Now, we will consider a special example of a 3-Lie bialgebra related to the 3-Lie algebra \(\mathcal{A}_{ \mathcal G}\) and Lie algebra \(\mathcal{G}\).Footnote 3 The 3-Lie algebras \(\mathcal{A}_{ \mathcal G}\) (mentioned in [18] for the first time) have commutation relations as follows:

$$\begin{aligned}{}[T^{-},T^{a},T^{b}]&=0,\nonumber \\ [T^{+},T^{i},T^{j}]&={f}^{ij}_{k}T^{k},\nonumber \\ [T^{i},T^{j},T^{k}]&=f^{ijk}T^{-}, \end{aligned}$$
(29)

where the \(\{T^i\}\) are a basis of the Lie algebra \({ \mathcal G}\) (\([T^{i},T^{j}]={f}^{ij}_{k} T^{k}\) with \(i,j,k=1,2,\ldots ,dim { \mathcal G}\)) and \(f^{ij}_k\) is its structure constant.Footnote 4 Furthermore, \(T^{-}\) and \(T^+\) are new generators and we have \(a=+,-,i\).
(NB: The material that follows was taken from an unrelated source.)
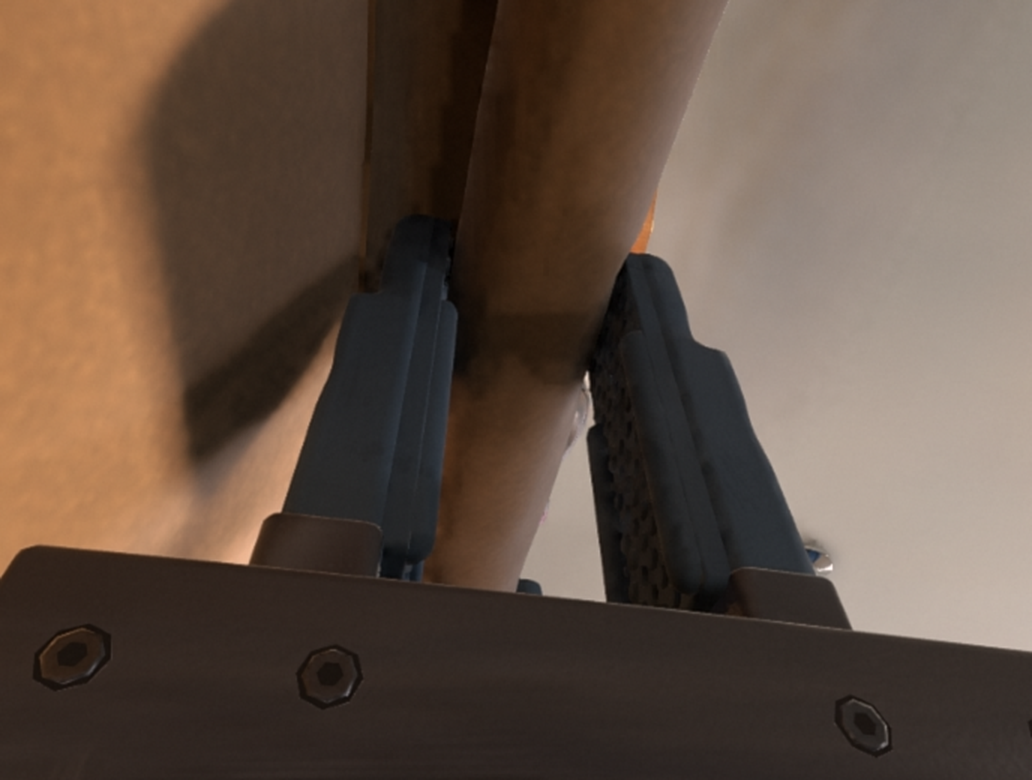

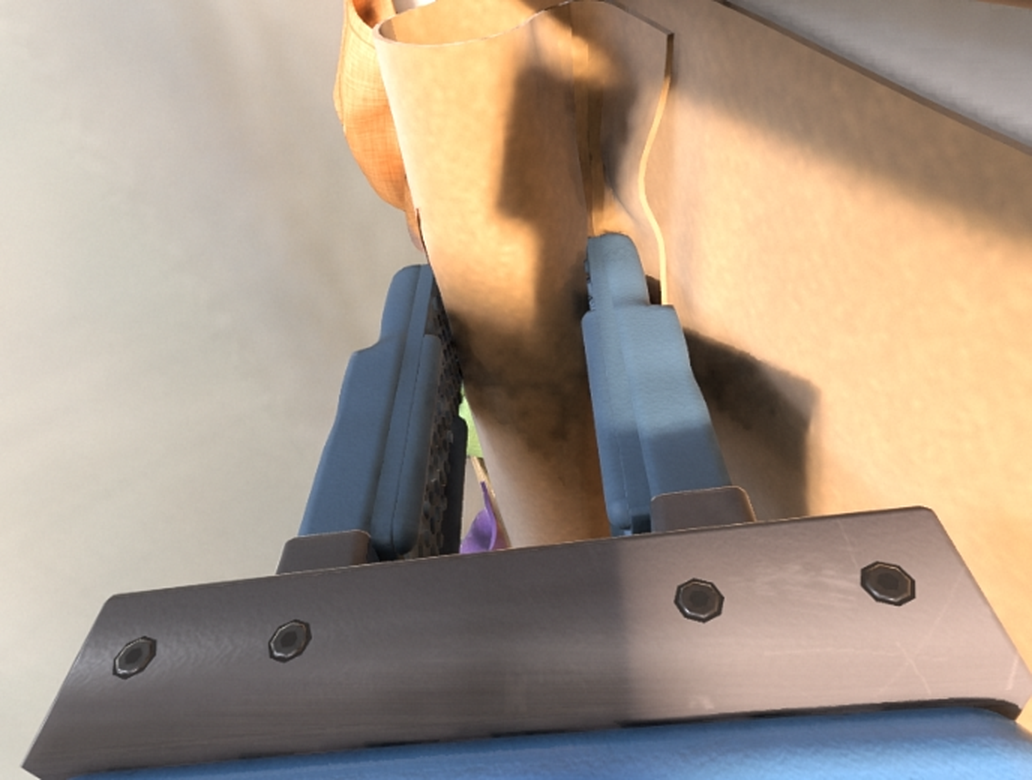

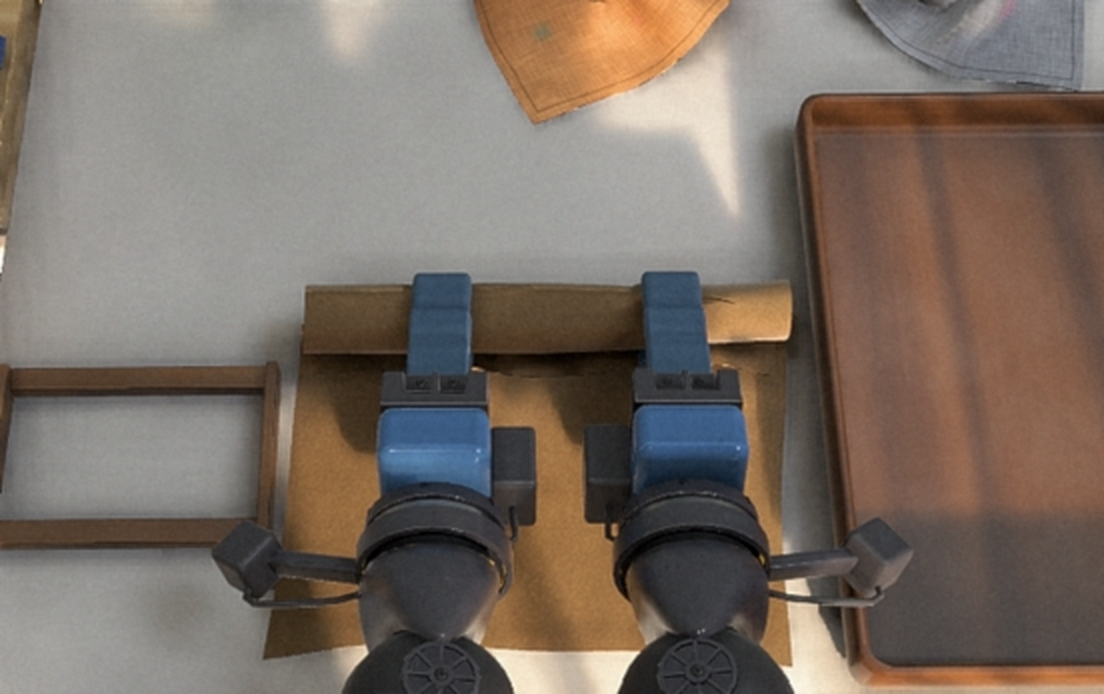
Now we propose that there exists a 3-Lie algebra structure on \(\mathcal{A}^*_\mathcal{G^*}\) with similar commutation relations:

$$\begin{aligned}{}[\tilde{T}_{-},\tilde{T}_{a},\tilde{T}_{b}]&=0,\nonumber \\ [\tilde{T}_{+},\tilde{T}_{i},\tilde{T}_{j}]&={\tilde{f}}_{ij}^{k}\tilde{T}_{k},\nonumber \\ [\tilde{T}_{i},\tilde{T}_{j},\tilde{T}_{k}]&=\tilde{f}_{ijk}T_{-}, \end{aligned}$$
(30)

such that \(\mathcal{G}^*\) (\([\tilde{T}_{i},\tilde{T}_{j}]={\tilde{f}}_{ij}^{k}\tilde{T}^{k}\) with \(i,j,k=1,2,\ldots ,dim { \mathcal G^*}\)) is a Lie algebra.

Proposition:

[41] From a 3-Lie algebra \(\mathcal{A}_\mathcal{G}\) one constructs a 3-Lie bialgebra \((\mathcal{A}_\mathcal{G},\mathcal{A}_\mathcal{G}^*)\) if and only if \((\mathcal{G},\mathcal{G}^*)\) is a Lie bialgebra. The proof can be found in [41].

4 BLG model on Manin of 3-Lie algebras (M2 \(\leftrightarrow \) D2)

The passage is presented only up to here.